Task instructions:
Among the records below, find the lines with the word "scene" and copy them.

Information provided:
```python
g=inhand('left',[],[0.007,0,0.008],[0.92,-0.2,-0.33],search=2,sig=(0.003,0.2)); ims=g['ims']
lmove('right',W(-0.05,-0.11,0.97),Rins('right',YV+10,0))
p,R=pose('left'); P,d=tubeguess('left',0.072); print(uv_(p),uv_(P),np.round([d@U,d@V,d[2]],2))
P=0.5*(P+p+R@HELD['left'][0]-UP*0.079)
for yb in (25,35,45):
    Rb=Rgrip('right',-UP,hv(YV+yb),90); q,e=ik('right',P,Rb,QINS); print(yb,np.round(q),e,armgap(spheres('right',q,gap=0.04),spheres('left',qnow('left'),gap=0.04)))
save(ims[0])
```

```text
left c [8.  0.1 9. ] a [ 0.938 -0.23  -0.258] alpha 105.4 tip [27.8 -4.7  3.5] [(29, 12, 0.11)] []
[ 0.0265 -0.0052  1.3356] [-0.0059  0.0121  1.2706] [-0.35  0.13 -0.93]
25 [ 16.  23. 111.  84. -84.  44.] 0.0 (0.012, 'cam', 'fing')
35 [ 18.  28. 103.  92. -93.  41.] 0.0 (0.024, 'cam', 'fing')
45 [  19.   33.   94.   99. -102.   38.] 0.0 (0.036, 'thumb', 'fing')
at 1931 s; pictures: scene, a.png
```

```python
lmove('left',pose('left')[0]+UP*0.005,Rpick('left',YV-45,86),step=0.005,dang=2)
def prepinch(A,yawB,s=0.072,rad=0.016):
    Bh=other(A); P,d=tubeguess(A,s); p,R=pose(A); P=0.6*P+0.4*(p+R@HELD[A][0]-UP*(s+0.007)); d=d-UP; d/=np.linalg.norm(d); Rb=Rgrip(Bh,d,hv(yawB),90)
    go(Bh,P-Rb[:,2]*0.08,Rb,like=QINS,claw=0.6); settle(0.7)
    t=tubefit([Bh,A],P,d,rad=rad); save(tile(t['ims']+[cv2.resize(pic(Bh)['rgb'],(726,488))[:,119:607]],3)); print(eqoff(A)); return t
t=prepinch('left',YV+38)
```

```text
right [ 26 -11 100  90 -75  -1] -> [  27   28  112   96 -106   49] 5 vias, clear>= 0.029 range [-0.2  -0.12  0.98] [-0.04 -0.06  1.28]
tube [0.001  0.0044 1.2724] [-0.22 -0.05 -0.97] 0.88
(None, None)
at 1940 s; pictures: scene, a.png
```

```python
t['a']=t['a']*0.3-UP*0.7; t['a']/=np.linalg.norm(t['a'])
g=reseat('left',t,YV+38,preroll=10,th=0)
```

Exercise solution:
at 1931 s; pictures: scene, a.png
at 1940 s; pictures: scene, a.png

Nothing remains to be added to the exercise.